AWS Auto Scaling keeps the right number of EC2 instances running so applications can survive failure and respond to changing demand. For DevOps teams, it matters because it removes the manual work of adding servers during peaks and replacing unhealthy servers after incidents. Instead of relying on one fragile manual configuration, you can design a repeatable service boundary that stays stable while the workload behind it changes.

EC2 Auto Scaling: Scale-Out Flow

CloudWatch Alarm
CPU > 70%
Scheduled Rule
8am weekdays
triggers
Auto Scaling Group
min / desired / max
launches from
Launch Template
AMI, instance type, SG
New EC2 Instance → registers with ALB target group

Core ideas

The main ideas to understand are launch templates define the AMI, instance type, networking, IAM role, and bootstrap settings for new capacity; Auto Scaling Groups maintain minimum, maximum, and desired counts across one or more Availability Zones; the service integrates with ELB target groups so new instances can register automatically and unhealthy ones can be drained; and capacity adjustments happen from health checks, scaling policies, scheduled actions, or instance refresh workflows. These details shape architecture decisions, but they also shape day-to-day operations. When a team chooses defaults without understanding how the service behaves under failure, scale, or security review, the platform often becomes harder to debug than the application itself.

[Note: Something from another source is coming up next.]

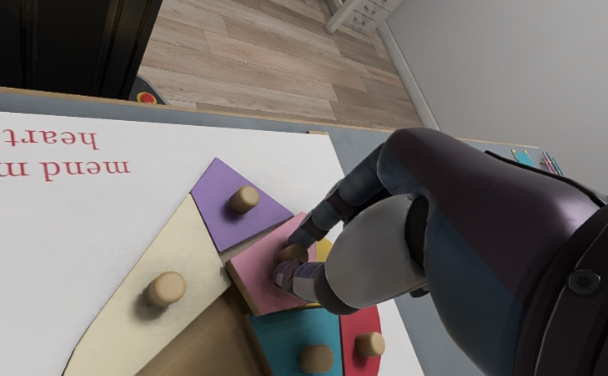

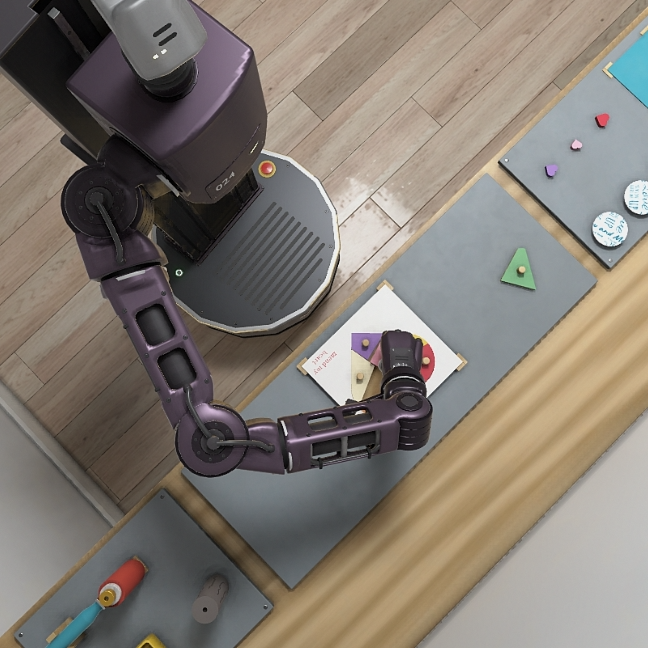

SettingPurposeOperational effect
Minimum capacityLower boundaryPrevents scaling in too far
Desired capacityTarget instance countWhat the group tries to maintain
Maximum capacityUpper boundaryPrevents runaway scale-out

From an operations perspective, the goal is to keep desired capacity aligned with real demand while making launches predictable and replacement safe during deployments. The comparison below highlights the choices that usually matter first. It is often better to start with a simpler design and add sophistication only after metrics, incidents, or delivery requirements prove the change is necessary.

Practical commands

aws autoscaling describe-auto-scaling-groups --query 'AutoScalingGroups[].{Name:AutoScalingGroupName,Desired:DesiredCapacity,Min:MinSize,Max:MaxSize}' --output table
aws autoscaling describe-launch-templates --output table

Practical CLI checks make the service easier to support in real environments. Use the commands below to inspect the current state and confirm that automation matches intent. Before you promote a change, verify launch template versions, instance warmup, and target group registration before increasing traffic or rolling out changes. A safe default is health checks that combine ELB feedback with sensible grace periods so instances are not replaced while they are still booting. That discipline makes later troubleshooting, scaling, and security reviews far less painful.

Exercise

Desired capacity

What does desired capacity represent in an Auto Scaling Group?

Exercise

Launch templates

What is the main purpose of a launch template in EC2 Auto Scaling?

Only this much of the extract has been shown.